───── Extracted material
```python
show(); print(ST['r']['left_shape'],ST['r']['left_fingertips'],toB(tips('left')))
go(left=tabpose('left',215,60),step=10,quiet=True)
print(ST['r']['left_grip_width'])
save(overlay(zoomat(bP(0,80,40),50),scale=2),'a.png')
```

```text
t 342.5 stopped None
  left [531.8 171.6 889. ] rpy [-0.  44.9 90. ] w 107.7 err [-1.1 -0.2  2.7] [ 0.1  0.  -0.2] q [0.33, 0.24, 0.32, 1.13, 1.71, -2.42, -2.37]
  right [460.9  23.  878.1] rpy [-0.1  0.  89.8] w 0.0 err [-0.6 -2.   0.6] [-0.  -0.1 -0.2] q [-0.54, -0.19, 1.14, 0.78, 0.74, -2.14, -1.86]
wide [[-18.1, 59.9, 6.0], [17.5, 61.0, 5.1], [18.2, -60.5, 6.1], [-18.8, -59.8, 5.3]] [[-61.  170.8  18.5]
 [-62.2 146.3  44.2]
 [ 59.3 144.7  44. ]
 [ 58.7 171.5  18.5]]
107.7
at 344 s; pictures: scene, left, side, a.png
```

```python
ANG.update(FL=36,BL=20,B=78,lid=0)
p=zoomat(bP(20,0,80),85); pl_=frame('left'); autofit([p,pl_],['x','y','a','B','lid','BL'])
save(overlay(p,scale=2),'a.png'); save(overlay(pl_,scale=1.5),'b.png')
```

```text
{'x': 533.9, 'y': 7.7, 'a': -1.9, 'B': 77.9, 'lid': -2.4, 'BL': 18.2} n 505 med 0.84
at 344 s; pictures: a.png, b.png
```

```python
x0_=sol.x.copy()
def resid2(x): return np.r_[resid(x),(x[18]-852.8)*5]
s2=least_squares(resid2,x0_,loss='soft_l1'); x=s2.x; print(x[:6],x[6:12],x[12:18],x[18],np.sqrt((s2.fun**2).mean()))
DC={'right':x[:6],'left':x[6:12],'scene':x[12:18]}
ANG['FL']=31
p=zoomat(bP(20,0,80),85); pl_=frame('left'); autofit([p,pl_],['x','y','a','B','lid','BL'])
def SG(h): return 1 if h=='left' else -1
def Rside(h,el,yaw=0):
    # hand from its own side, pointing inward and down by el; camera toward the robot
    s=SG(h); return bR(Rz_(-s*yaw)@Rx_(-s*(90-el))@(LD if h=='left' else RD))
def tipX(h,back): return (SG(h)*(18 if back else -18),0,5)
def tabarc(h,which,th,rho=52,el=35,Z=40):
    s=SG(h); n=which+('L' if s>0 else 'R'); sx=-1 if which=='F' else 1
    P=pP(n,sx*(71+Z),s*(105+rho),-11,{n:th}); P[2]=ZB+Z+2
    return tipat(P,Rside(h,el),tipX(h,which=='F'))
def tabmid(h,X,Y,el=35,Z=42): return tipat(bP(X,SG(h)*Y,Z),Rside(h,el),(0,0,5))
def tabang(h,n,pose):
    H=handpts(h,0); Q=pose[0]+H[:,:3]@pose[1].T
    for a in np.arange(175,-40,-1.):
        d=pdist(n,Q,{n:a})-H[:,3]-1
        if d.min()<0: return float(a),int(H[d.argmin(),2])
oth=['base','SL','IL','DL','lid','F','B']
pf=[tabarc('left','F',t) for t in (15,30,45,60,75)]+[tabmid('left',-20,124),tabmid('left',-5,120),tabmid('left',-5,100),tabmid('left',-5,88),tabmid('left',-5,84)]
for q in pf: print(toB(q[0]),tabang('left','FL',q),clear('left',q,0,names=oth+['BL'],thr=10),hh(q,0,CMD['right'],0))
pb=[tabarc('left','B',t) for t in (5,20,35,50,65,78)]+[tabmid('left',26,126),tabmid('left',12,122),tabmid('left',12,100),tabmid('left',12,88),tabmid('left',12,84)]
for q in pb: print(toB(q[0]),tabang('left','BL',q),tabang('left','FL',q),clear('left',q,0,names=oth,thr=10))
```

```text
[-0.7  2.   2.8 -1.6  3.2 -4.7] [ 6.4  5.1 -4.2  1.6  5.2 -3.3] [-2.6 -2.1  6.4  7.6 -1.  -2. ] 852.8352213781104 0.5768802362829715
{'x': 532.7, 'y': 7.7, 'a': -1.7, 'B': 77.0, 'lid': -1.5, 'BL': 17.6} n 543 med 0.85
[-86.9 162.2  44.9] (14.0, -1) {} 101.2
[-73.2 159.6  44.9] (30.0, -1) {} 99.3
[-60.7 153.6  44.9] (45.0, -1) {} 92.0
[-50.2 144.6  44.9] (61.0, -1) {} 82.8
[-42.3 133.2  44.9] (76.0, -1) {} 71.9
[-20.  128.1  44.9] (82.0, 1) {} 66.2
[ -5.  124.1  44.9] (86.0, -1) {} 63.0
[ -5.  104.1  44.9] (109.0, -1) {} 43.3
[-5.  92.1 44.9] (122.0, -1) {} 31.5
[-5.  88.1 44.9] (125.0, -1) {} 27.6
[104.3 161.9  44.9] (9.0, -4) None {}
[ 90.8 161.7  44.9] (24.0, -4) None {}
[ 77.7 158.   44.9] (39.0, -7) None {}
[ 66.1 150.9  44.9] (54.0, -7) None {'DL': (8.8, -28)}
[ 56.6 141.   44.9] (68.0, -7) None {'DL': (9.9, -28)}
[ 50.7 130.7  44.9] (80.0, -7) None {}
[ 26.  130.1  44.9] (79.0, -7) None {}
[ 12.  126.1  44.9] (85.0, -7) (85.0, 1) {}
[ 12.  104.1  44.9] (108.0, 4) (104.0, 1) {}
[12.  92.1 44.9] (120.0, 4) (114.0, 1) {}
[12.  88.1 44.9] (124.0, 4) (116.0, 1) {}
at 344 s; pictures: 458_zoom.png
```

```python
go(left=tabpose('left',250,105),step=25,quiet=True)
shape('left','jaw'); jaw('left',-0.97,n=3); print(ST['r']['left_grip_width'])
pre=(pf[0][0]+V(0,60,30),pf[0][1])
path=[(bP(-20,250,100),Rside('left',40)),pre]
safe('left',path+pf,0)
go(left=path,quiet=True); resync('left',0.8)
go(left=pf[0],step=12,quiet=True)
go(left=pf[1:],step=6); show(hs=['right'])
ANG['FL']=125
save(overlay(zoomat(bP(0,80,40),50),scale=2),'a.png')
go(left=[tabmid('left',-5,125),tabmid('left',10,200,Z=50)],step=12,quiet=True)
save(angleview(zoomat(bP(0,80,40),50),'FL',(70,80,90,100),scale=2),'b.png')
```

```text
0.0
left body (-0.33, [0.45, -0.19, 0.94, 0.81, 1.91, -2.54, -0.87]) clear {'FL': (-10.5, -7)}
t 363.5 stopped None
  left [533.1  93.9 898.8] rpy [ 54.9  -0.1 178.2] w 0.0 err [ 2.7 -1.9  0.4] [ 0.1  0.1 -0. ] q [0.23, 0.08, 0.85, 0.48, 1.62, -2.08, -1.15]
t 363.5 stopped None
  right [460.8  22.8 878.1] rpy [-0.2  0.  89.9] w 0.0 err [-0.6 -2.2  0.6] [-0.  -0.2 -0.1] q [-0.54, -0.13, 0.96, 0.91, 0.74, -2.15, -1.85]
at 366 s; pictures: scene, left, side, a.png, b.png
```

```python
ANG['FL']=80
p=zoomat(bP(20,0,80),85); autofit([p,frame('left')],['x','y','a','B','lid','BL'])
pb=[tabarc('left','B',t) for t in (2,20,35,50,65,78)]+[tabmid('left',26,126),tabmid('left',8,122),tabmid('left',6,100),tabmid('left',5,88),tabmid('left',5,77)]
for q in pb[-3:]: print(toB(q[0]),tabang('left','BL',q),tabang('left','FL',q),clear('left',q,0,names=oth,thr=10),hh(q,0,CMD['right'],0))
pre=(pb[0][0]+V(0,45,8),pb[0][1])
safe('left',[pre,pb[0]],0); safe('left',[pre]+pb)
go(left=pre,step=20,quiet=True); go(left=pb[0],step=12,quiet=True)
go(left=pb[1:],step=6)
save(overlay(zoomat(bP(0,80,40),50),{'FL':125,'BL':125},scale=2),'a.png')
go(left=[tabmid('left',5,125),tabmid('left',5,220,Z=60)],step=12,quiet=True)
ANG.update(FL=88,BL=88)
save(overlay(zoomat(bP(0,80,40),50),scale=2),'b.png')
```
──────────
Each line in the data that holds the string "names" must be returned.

for q in pf: print(toB(q[0]),tabang('left','FL',q),clear('left',q,0,names=oth+['BL'],thr=10),hh(q,0,CMD['right'],0))
for q in pb: print(toB(q[0]),tabang('left','BL',q),tabang('left','FL',q),clear('left',q,0,names=oth,thr=10))
for q in pb[-3:]: print(toB(q[0]),tabang('left','BL',q),tabang('left','FL',q),clear('left',q,0,names=oth,thr=10),hh(q,0,CMD['right'],0))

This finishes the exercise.